Open the bag every few days and check the paper towel to ensure it remains consistently damp. If it starts to dry out, use a water spray bottle to moisten it.

How to germinate seeds quickly, beans seeds germinated in paper towel
Beans seeds germinated in Paper Towel

When the Seeds will Germinate

Generally, the seeds may take a few days to a few months to germinate depending on the temperature and the quality of seeds.

Some seeds are quick to germinate, taking only 2-3 days such as coriander and fenugreek. Seeds of beans, chilies, bitter gourd, long melon, pumpkins, sunflowers, etc. will germinate in about a week time. Some seeds take like mango and avocado may take from a few weeks to few months to germinate.

Once the roots and shoots emerge, it's time to transplant the germinated seeds into soil.

Transplanting Germinated Seeds 

The next step is to transplant seedlings after germination. Gently transfer the seedlings after germination into prepared soil or planting pots. Handle the delicate seedlings with care to avoid damage.

When to Transplant Seeds from Paper Towel

Transplanting seeds from the paper towel to soil needs to be done at the right stage of germination. Consider the following points to determine when to transplant seeds from the paper towel:
  1. Emergence of Roots and Shoots: The seeds are ready for transplanting when you see both the roots and shoots. Once you see tiny roots and green sprouts, it indicates that the seeds have successfully germinated and are ready to be moved into soil.
  2. Timing: Transplant the seeds when the young and tender roots are long enough to be handled without causing damage, around 0.5 to 1 inch (1.3 to 2.5 cm) long. Healthy roots are usually white or light in color, and they should exhibit a strong, well-formed structure.
  3. Avoiding Excessive Growth: Do not wait too long, otherwise the excessively grown roots or shoots may be at a risk of damage during the transplanting process.
  4. Handle with Care: Use your fingers gently and try to disturb the roots as little as possible.

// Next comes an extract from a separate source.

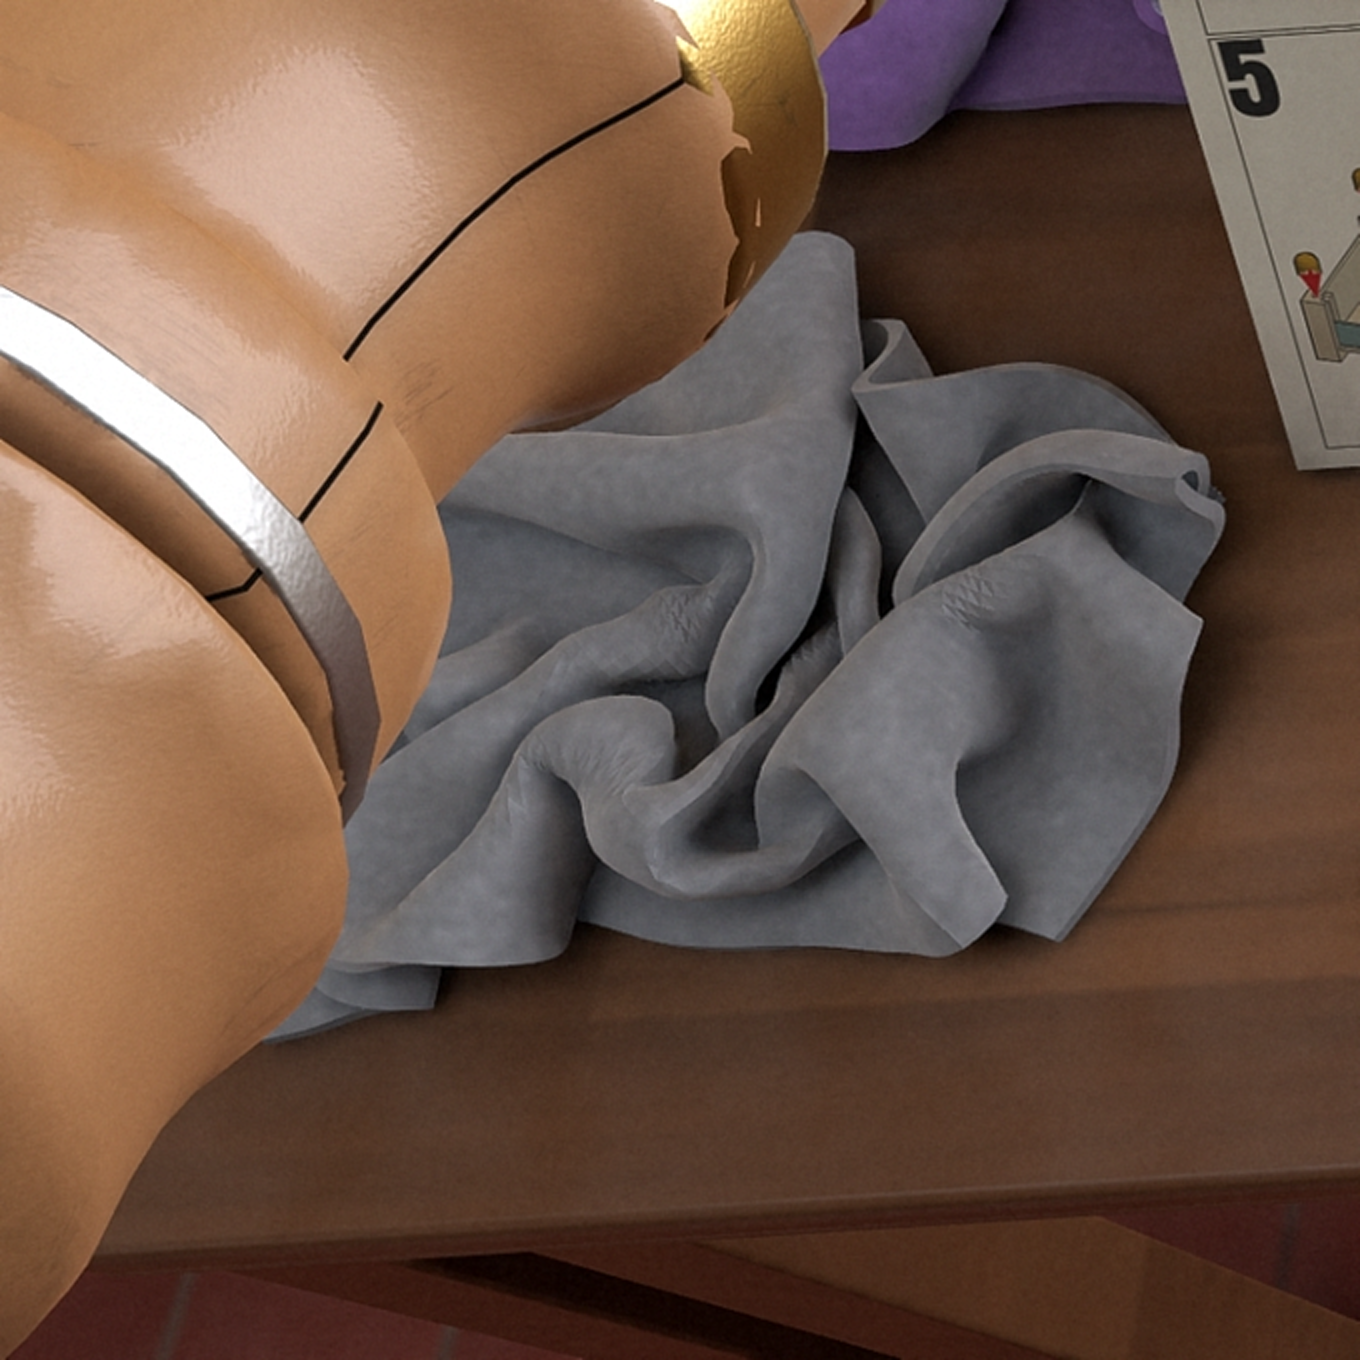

Transplanting Seedlings into Prepared Soil

This is how to transfer germinated seeds or seedlings to soil:
Prepare the soil or growing medium in the pots or garden beds where you plan to transplant the seedlings. Wet the soil before transplanting.

Create a small hole in the soil and carefully place the germinated seed in it, covering the roots with soil and leaving the shoots above the surface. Do not push the seed in soil.

Apricot seed germinated in paper towel after stratification
Apricot Seed Germinated in paper Towel

Care After Transplanting

Once transplanted, ensure that the seedlings receive the appropriate care, including sufficient light, water, and nutrients.

List of Seeds That Can Be Grown in Paper Towel

The paper towel method is a versatile and widely used technique for germinating a variety of seeds. 

Best Seeds to Germinate in Paper Towel

While not exhaustive, here is a list of common types of seeds that can be successfully propagated using the paper towel method:

Vegetables: Bitter melon (gourd), Carrots, Cucumbers, Lettuce, Peppers, Radishes, Squash, Tomatoes, Long melon, Zucchini, etc.
Herbs: Basil, Chives, Chili, Cilantro (Coriander), Curry leaf plant, Dill, Fenugreek, Lavender, Mint, Parsley, Oregano, Rosemary, Sage, Thyme, etc.
Flowers: Alyssum, Coneflowers, Cosmos, Daylilies, Hostas, Marigolds, Nigella, Nasturtiums, Pansies, Petunias, Poppies, Sunflowers, Zinnias, etc.
Fruits: Apple, Avocado, Cantaloupes, Cherry, Custard apple, Nectarine, Peach, Plum, Pumpkins, Strawberries, Watermelons, etc.
Trees and Shrubs: Forsythia, Lilacs, Mango, Magnolia, Maples, Nectarine, Peach, Persimmon, Sunflowers, Oaks, etc.

Seeds Needing Stratification before Putting in Paper Towel: 
Some varieties of cherry seeds might benefit from a cold treatment before germination. Some of such seeds are Apple, Cherry, Nectarine, Peach, Plum, Strawberries, etc.

Germinating Seeds in Paper Towel vs. Soil

Is it better to germinate seeds in paper towel or soil?
Germinating seeds in a paper towel and germinating seeds directly in soil are two common methods, each with its own advantages and considerations. Let's compare the two methods of plants growing from seeds.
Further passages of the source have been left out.